Several years ago I had needed to seek the advice of UK doctors and physiotherapists to try to treat a long-standing knee complaint. My experience with these two different consultation approaches and their implications has stayed with me long afterwards. And in what I learnt from that journey I believe there are some lessons for the way we create innovation partnerships. Of course, doctors and physios do very different jobs, work under different pressures and treat very different conditions. And while I can only comment on my perception of the experience as a patient, rather than the medical value or outcomes, I hope my story is of some value to you.
Identifying the symptoms, not the source
I saw several GPs and a specialist. In the UK, GP doctors have a limited consultation time to see you – currently something like 10 minutes. They appear to have a standard approach to questioning defined by pathways and standards (take the history, form hypothesis 1, try test 1 etc, etc). These are designed to funnel you, via an assessment of your symptoms to a handful of potential diagnoses of your condition.
The approach is designed to rule out potential conditions via diagnostic tests (blood samples, scans etc) and to arrive at a proposal for your next step – a prescription for medication, a treatment plan or a referral to a specialist for you to repeat the process.
In this designed experience, the doctor is the expert with which we humbly consult to fix our problem. And, as we’ve seen in popular hospital dramas like House, this process can be complicated many times over when the doctor is presented with a combination of conditions or incomplete history.
In House’s words, when presenting complex and subjective conditions, unintentionally “everyone lies”.
During this same journey, I also worked with (rather than consulted) several physios. Despite the same complaints about the problem, it was a very different journey. The physio’s first appointment was deliberately longer than future sessions, allowing us to take the time to get to know each other, for them to get to know my body and my complaint and for us to try some activities together and see how they helped.
I left each session with a clear plan of action I needed to take (stretches, exercises) and occasionally a new tool of torture – a physiotherapy band, a roller etc. And then we’d meet regularly and work together on the injury, more activities and exercises – checking in and updating the plan based on the progress we were making. I noticed that, from my sessions with physios, they are rarely focused on the complaint itself.
At first, I thought they had misunderstood my issue, but I quickly learnt that by treating the whole-body we were building a foundation to not just ‘fix a problem’, but to make me stronger and more robust. Not just a single magic pill fix per se, but an entirely better me (however, I do still need to work on that core).

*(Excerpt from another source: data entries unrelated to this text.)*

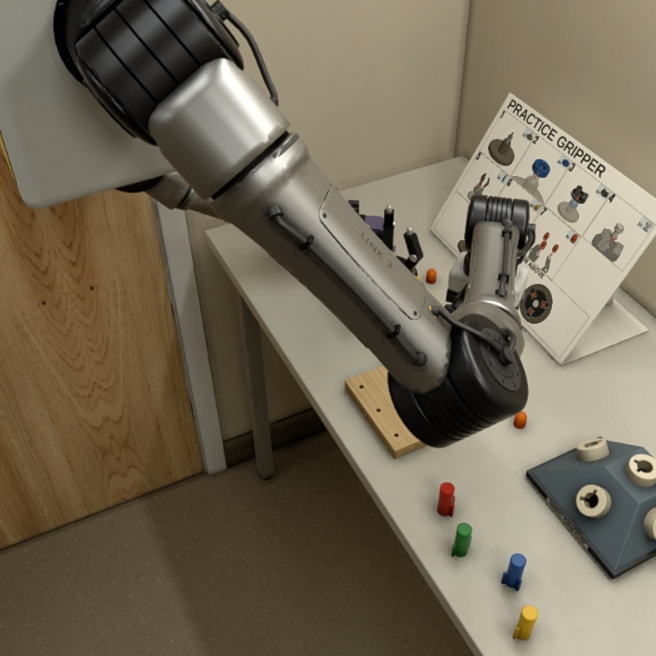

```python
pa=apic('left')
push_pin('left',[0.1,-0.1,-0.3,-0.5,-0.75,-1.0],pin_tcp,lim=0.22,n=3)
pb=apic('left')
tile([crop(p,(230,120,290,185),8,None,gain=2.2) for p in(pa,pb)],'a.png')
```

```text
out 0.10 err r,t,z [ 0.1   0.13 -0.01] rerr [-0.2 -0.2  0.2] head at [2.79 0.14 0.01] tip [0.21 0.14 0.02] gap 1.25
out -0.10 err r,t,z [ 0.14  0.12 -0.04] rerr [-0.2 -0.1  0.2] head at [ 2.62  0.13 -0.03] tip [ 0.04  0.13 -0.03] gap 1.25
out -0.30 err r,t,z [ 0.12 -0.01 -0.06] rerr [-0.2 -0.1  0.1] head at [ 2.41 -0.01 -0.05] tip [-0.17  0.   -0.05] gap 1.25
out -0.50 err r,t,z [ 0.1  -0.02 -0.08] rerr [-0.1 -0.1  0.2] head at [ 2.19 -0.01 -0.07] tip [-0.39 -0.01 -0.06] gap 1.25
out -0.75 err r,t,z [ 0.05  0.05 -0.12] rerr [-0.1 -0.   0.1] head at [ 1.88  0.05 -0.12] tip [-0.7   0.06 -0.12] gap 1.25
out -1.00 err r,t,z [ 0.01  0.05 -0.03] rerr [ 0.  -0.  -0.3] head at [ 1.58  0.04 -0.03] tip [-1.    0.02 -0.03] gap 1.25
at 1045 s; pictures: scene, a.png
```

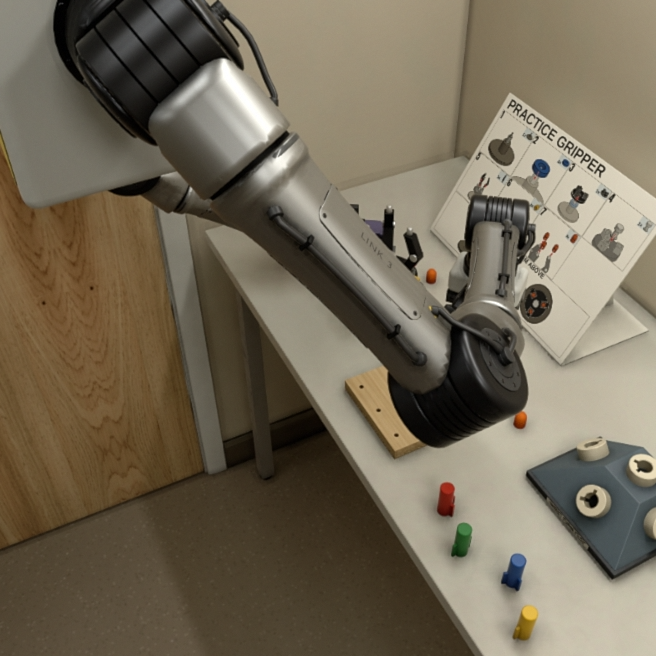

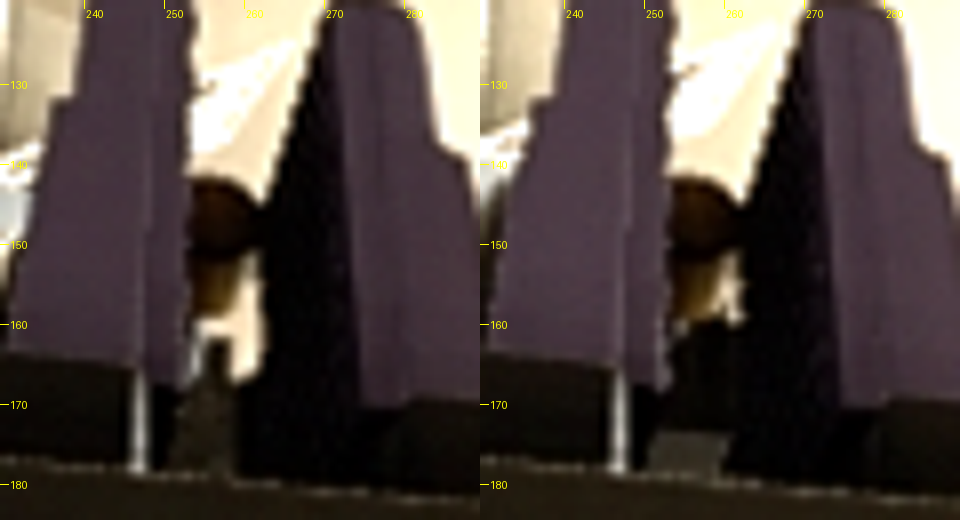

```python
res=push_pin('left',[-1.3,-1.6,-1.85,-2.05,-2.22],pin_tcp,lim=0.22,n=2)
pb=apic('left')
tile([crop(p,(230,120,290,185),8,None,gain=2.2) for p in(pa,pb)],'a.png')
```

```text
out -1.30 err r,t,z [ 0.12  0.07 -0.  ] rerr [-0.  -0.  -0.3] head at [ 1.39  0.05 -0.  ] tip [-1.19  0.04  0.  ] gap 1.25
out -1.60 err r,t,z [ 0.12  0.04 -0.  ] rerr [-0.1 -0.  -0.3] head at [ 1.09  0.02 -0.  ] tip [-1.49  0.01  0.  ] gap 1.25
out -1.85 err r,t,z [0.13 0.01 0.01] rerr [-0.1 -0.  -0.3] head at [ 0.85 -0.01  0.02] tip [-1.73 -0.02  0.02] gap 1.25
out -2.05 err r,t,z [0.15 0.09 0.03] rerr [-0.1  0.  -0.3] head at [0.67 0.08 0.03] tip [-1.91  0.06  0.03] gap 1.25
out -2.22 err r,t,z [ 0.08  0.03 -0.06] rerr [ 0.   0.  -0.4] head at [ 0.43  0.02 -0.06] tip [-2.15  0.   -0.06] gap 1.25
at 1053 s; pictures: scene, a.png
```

When I reflect on my experience of innovation, strategy and design consulting, it feels like the conventional approach I’ve witnessed is a visit to the doctors. Consultations based on a specific complaint. Proposals for a fixed course of treatment or further diagnosis. The consultant who sees themselves as the expert, the client as the patient. This conventional way of working seems inappropriate for the realities of strategic innovation today.
Shouldn’t potential partners invest the time to get to know each other first, not just a specific brief?
Shouldn’t we understand the wider business and strategic system, before treating a specific complaint?
Shouldn’t partners collaborate when tackling strategic issues?
I believe that only through close collaboration can we see what is working well, what isn’t and find the approaches that make the most difference. Only through this approach can we really make a ‘better you’, rather than fixing the symptoms on the surface.
So next time you are creating an innovation partnership, try a physio’s approach! How do you approach your pain points? Does your approach to innovation only address the immediate surface symptoms or the long-term company immune system to changing market trends and challenges? Either way, I’d love to hear your experiences!.
PS: While my personal experience was based on the UK health system (both NHS and privately), I can’t say how transferable these experiences are for US or European readers.